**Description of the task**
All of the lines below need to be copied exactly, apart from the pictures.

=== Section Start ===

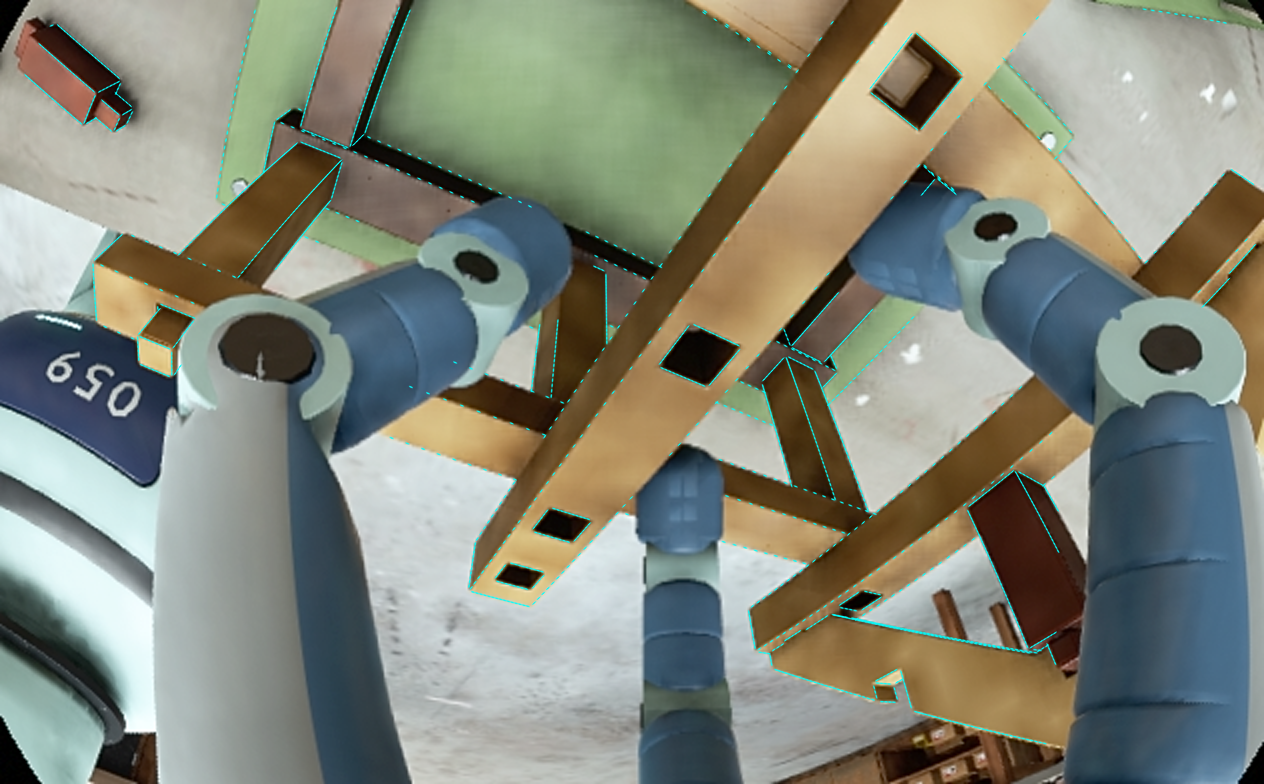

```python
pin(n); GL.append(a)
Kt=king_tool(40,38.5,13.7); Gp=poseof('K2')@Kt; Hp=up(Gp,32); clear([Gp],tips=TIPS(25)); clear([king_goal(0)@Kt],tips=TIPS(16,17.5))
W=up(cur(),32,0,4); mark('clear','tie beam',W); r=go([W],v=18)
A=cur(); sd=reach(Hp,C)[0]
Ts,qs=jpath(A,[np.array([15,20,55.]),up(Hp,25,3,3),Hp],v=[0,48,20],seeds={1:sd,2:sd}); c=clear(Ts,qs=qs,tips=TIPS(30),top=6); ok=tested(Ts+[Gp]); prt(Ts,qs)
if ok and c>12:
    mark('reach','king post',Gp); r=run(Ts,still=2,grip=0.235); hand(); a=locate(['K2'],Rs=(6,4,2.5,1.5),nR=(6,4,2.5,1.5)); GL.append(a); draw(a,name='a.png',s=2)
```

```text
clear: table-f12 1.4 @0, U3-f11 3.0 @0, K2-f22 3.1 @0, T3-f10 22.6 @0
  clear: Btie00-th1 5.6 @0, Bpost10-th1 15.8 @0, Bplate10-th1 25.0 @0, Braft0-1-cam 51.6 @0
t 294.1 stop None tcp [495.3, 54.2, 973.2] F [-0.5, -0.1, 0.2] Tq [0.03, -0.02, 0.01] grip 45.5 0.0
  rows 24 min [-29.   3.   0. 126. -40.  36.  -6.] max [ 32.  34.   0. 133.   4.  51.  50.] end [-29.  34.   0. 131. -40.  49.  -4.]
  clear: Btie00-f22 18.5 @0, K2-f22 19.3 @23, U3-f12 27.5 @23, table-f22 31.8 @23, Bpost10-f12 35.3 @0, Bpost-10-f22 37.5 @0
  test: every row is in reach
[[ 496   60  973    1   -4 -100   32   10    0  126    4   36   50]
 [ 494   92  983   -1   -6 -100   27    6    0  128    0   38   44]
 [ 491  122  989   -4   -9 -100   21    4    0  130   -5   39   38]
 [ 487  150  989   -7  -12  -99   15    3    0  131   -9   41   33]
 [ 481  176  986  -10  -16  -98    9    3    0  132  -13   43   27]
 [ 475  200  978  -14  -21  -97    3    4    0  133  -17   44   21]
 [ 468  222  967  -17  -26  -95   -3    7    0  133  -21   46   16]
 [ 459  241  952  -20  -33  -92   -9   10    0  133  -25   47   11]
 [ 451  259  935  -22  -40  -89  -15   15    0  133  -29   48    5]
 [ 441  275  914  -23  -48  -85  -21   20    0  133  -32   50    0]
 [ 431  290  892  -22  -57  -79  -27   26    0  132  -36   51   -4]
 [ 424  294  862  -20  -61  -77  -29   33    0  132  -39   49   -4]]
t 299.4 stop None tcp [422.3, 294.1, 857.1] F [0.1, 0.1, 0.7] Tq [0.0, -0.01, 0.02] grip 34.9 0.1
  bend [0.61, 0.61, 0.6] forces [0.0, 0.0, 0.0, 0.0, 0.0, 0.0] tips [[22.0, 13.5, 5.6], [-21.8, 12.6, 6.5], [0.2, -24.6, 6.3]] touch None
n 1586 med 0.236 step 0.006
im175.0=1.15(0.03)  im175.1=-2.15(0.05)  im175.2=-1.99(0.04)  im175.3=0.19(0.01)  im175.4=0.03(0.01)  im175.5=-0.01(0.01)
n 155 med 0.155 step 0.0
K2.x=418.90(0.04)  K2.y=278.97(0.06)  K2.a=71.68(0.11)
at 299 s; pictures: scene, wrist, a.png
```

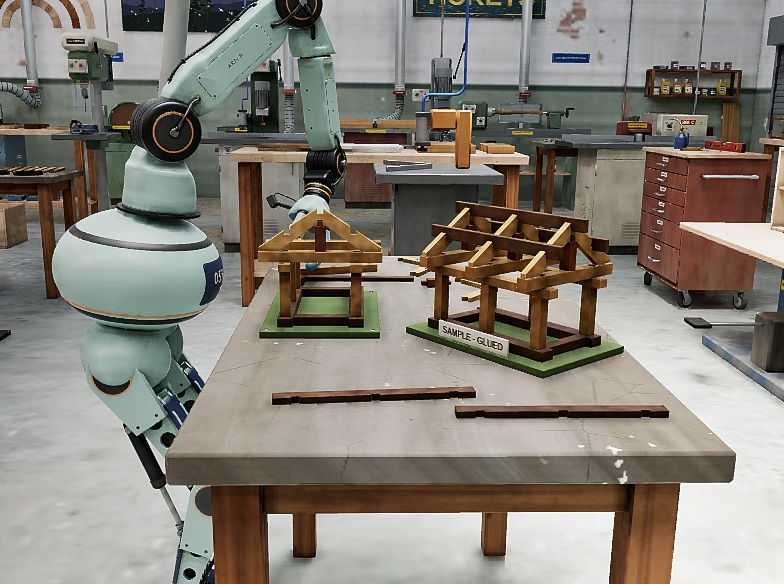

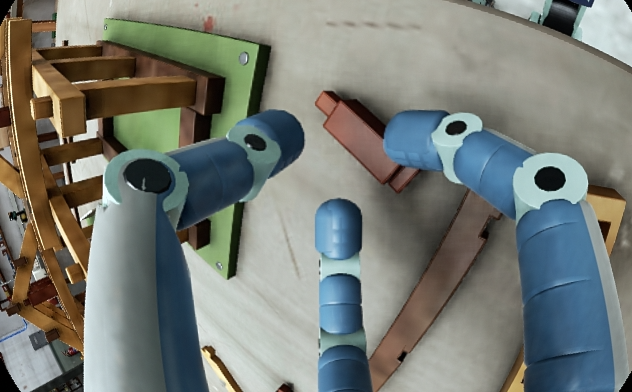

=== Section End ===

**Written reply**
```python
pin(n); GL.append(a)
Kt=king_tool(40,38.5,13.7); Gp=poseof('K2')@Kt; Hp=up(Gp,32); clear([Gp],tips=TIPS(25)); clear([king_goal(0)@Kt],tips=TIPS(16,17.5))
W=up(cur(),32,0,4); mark('clear','tie beam',W); r=go([W],v=18)
A=cur(); sd=reach(Hp,C)[0]
Ts,qs=jpath(A,[np.array([15,20,55.]),up(Hp,25,3,3),Hp],v=[0,48,20],seeds={1:sd,2:sd}); c=clear(Ts,qs=qs,tips=TIPS(30),top=6); ok=tested(Ts+[Gp]); prt(Ts,qs)
if ok and c>12:
    mark('reach','king post',Gp); r=run(Ts,still=2,grip=0.235); hand(); a=locate(['K2'],Rs=(6,4,2.5,1.5),nR=(6,4,2.5,1.5)); GL.append(a); draw(a,name='a.png',s=2)
```

```text
clear: table-f12 1.4 @0, U3-f11 3.0 @0, K2-f22 3.1 @0, T3-f10 22.6 @0
  clear: Btie00-th1 5.6 @0, Bpost10-th1 15.8 @0, Bplate10-th1 25.0 @0, Braft0-1-cam 51.6 @0
t 294.1 stop None tcp [495.3, 54.2, 973.2] F [-0.5, -0.1, 0.2] Tq [0.03, -0.02, 0.01] grip 45.5 0.0
  rows 24 min [-29.   3.   0. 126. -40.  36.  -6.] max [ 32.  34.   0. 133.   4.  51.  50.] end [-29.  34.   0. 131. -40.  49.  -4.]
  clear: Btie00-f22 18.5 @0, K2-f22 19.3 @23, U3-f12 27.5 @23, table-f22 31.8 @23, Bpost10-f12 35.3 @0, Bpost-10-f22 37.5 @0
  test: every row is in reach
[[ 496   60  973    1   -4 -100   32   10    0  126    4   36   50]
 [ 494   92  983   -1   -6 -100   27    6    0  128    0   38   44]
 [ 491  122  989   -4   -9 -100   21    4    0  130   -5   39   38]
 [ 487  150  989   -7  -12  -99   15    3    0  131   -9   41   33]
 [ 481  176  986  -10  -16  -98    9    3    0  132  -13   43   27]
 [ 475  200  978  -14  -21  -97    3    4    0  133  -17   44   21]
 [ 468  222  967  -17  -26  -95   -3    7    0  133  -21   46   16]
 [ 459  241  952  -20  -33  -92   -9   10    0  133  -25   47   11]
 [ 451  259  935  -22  -40  -89  -15   15    0  133  -29   48    5]
 [ 441  275  914  -23  -48  -85  -21   20    0  133  -32   50    0]
 [ 431  290  892  -22  -57  -79  -27   26    0  132  -36   51   -4]
 [ 424  294  862  -20  -61  -77  -29   33    0  132  -39   49   -4]]
t 299.4 stop None tcp [422.3, 294.1, 857.1] F [0.1, 0.1, 0.7] Tq [0.0, -0.01, 0.02] grip 34.9 0.1
  bend [0.61, 0.61, 0.6] forces [0.0, 0.0, 0.0, 0.0, 0.0, 0.0] tips [[22.0, 13.5, 5.6], [-21.8, 12.6, 6.5], [0.2, -24.6, 6.3]] touch None
n 1586 med 0.236 step 0.006
im175.0=1.15(0.03)  im175.1=-2.15(0.05)  im175.2=-1.99(0.04)  im175.3=0.19(0.01)  im175.4=0.03(0.01)  im175.5=-0.01(0.01)
n 155 med 0.155 step 0.0
K2.x=418.90(0.04)  K2.y=278.97(0.06)  K2.a=71.68(0.11)
at 299 s; pictures: scene, wrist, a.png
```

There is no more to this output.